L’observation honnête est celle-ci : la valeur suit celui qui possède la relation avec la personne qui mange. Les arbres ne la confèrent pas. Les récoltes non plus. Les bouteilles et les noms, si.
Ce que cela change pour vous
- Cherchez l’huile tunisienne vendue sous son propre nom : elle existe, et l’acheter renvoie de la valeur en amont.
- Lisez la phrase d’origine. Beaucoup d’excellent fruit nord-africain vous arrive sous d’autres drapeaux.
- Vrac ne veut pas dire mauvais. L’assemblage est un métier et une huile assemblée peut être excellente ; la question est qui est payé, pas ce qu’il y a dans le verre.
- Attendez-vous à de la volatilité : les prix suivent les récoltes de toute la Méditerranée, pas votre épicerie.
- Regardez les mono-variétales et les AOP des pays producteurs : c’est là que se cachent les goûts intéressants.
Le commerce du vrac : questions fréquentes
Pourquoi l’Italie importe-t-elle autant d’huile ?
Parce que sa consommation et les exportations de ses marques dépassent de loin sa production, surtout les années de faible récolte. L’huile importée comble l’écart et alimente une industrie d’embouteillage et de marque qui vend dans le monde entier.
Embouteiller en Italie une huile étrangère est-il légal ?
Oui, à condition que l’étiquette déclare honnêtement l’origine des olives. Ce qui est interdit, c’est de suggérer une origine fausse. Cette déclaration se trouve dans la phrase d’origine au dos.
L’huile tunisienne est-elle bonne ?
Elle peut être très bonne. Le pays cultive des variétés sérieuses sous un climat idéal pour l’olivier, et ses meilleurs producteurs font des huiles nettes et typées. Comme partout, tout dépend de la date de récolte, de la vitesse de trituration et du stockage.

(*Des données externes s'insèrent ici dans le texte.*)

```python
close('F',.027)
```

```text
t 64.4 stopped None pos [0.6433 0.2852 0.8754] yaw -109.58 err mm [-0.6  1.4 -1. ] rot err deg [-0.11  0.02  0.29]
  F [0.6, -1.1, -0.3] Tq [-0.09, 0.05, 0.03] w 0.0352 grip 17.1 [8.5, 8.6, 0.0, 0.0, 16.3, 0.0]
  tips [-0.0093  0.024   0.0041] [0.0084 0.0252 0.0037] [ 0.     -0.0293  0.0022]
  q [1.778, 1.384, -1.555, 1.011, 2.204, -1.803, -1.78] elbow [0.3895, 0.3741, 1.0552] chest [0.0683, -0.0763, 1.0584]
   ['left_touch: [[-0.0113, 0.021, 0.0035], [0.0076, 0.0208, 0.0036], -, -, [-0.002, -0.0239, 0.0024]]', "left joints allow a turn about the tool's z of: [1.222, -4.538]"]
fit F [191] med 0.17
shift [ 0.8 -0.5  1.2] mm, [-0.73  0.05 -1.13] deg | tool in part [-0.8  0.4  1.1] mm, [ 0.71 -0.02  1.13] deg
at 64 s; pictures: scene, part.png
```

Pourquoi vendre en vrac malgré tout ?
Parce que cela transforme vite une récolte en trésorerie sans le coût capitalistique de l’embouteillage, de la marque, de la logistique d’export et du référencement. C’est un choix rationnel sous contrainte, pas une erreur.
Comment soutenir directement les producteurs ?
En achetant des huiles vendues sous le nom du pays producteur, en préférant régions, variétés et domaines nommés, et en considérant une date de récolte affichée comme la marque de quelqu’un qui accepte d’être jugé sur la qualité plutôt que sur le prix.
Tenez-vous sur un quai tunisien pendant le chargement d’une citerne : vous comprendrez toute la filière en cinq minutes. Cette huile n’a pas de nom. Dans six semaines elle en aura un très beau, une bouteille élégante et un prix quatre fois supérieur à ce qu’a vu le producteur. Rien d’illégal dans cette chaîne — mais rien non plus qui récompense l’agriculteur d’avoir cueilli tôt et trituré vite. Si vous voulez changer cela, le levier est d’une simplicité gênante : achetez la bouteille qui nomme le pays où le fruit a poussé.
D’après la structure ancienne du commerce méditerranéen de l’huile en vrac et de son embouteillage.